Director, Portfolio Specialists

on
February 25, 2026

The recent “Global Intelligence Crisis” scenario has amplified concerns that AI-driven displacement of white-collar labor could undermine consumption and destabilize economic growth. While these fears are understandable, history suggests that transformative technologies have repeatedly reshaped—not collapsed—economic systems.

At Sands Capital, we approach this moment as rational optimists: rigorously assessing downside risks while positioning portfolios to participate in long-term productivity expansion and increased dispersion across business models.

Key Points

  • Technological disruption is not new — and neither are doomsday predictions.

  • AI introduces real transition risk, but history argues against systemic demand collapse.
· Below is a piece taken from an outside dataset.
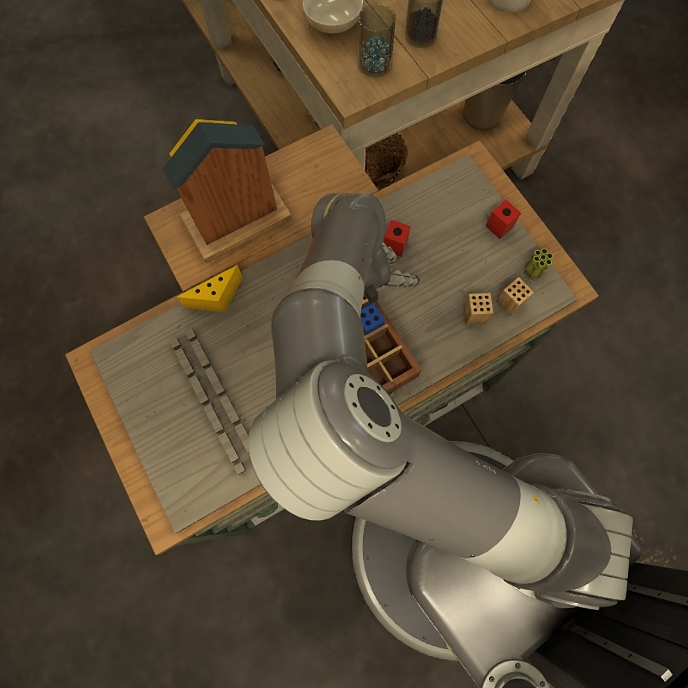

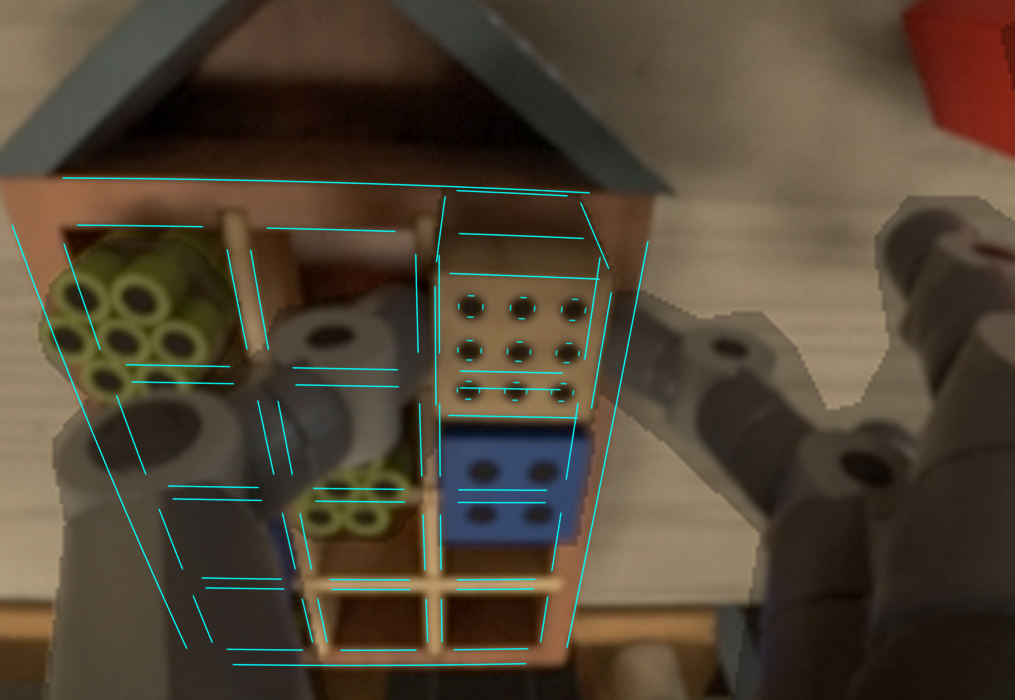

  • Our portfolios reflect disciplined participation and active capital allocation.

Citrini Research’s “2028 Global Intelligence Crisis” outlines a dystopian but logically constructed pathway in which rapid advances in AI compress the economic value of human intelligence, displace high-income white-collar labor, and trigger cascading second-order effects: declining consumption, weakening tax bases, margin pressure across services, and ultimately a structural slowdown in GDP.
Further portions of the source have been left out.